The main part of biodiversity on Earth is made up of plants, plant-feeding insects, and insect parasitoids. Understanding the structure and function of multitrophic plant–herbivore–parasitoid networks constitutes a major challenge for ecological research, but is also fundamentally important for practical applications in forestry and agriculture. However, investigating associations within species-rich multitrophic food webs – and elucidating the factors that drive variation in network composition – are complicated by the sheer number and small size of species involved in these networks. Today, genetic tools such as DNA barcoding provide effective means for identifying herbivores and parasitoids. Particularly for parasitoids, an important benefit is that barcoding can be used for identifying larvae and eggs. Molecular identities can then be linked to species names whenever a reference barcode library based on morphologically identified adults is available. In my research, I have used barcode-based identification for quantifying host–parasitoid associations in willow-galling sawflies, in studies focusing on phylogenetic, spatial, and environmental drivers of parasitism. In addition, I have used phylogeneny-based tests for inferring the role of host plant and other ecological factors in host–parasitoid associations in willow-galling and leaf-mining sawflies. For fungus-associated insect communities, we have used metabarcoding of insect DNA extracted from whole fungal fruiting bodies (mushrooms) for testing the effects of host taxon and phylogeny, phenology, location, and latitude on the diversity and structure of the communities.

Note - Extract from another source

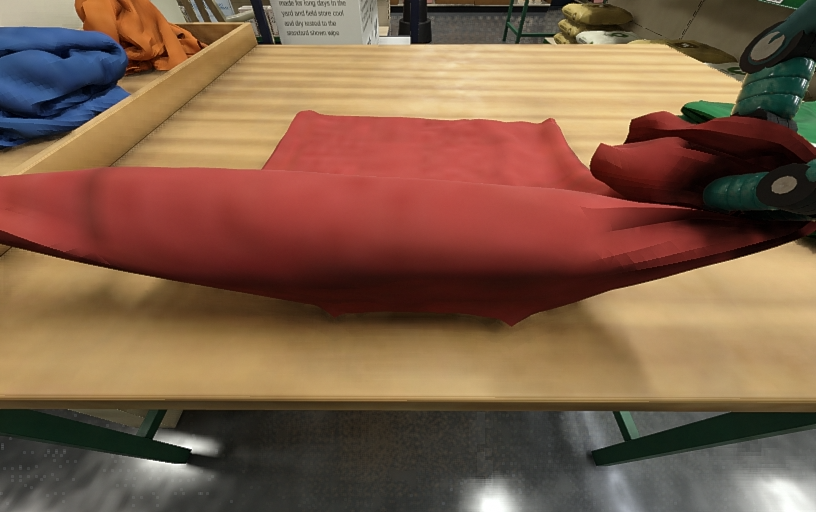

Drivers of diversification in plant–herbivore and host–parasite networks

Insects feeding on plants drive the main ecological processes in practically all terrestrial environments. The extreme species diversity of insect herbivores may be explained by host specialization: most insects are associated with a single host-plant species, or a group of related species. Shifts among available plant species and taxa could therefore be a major factor underlying the diversification in plant-feeding insects. In my studies, I have focused on eco-evolutionary research questions spanning both micro- and macroevolutionary time scales, and on combining genetic, ecological, geographical, and chemical data. In my studies on connections between speciation and specialization, I have mainly focused on population-genetic and population-genomic analyses of sawflies inducing galls on different willow (Salix) species. At the other extreme, I have investigated the diversificatation of ancestrally herbivorous lineages within the order Hymenoptera through the last 280 million years based on phylogenetic and phylogenomic datasets. Interestingly, plant-feeding insects are in an eco-evolutionary sense typical parasites, meaning that directly analogous questions on the role of host shits as as a driver of speciation arise when dealing with ecto- and endoparasites of mammals and birds. We have therefore used similar approaches and genomic markers for studying host-associated genetic differentiation in Corynosoma helminth worms and Echinophthirius lice associated with different seal species in northern Europe. The various plant–insect research projects have been done in collaboration with numerous researchers (see Publications), and have through the years received funding from the Academy of Finland, the Kone Foundation, and other private Finnish foundations.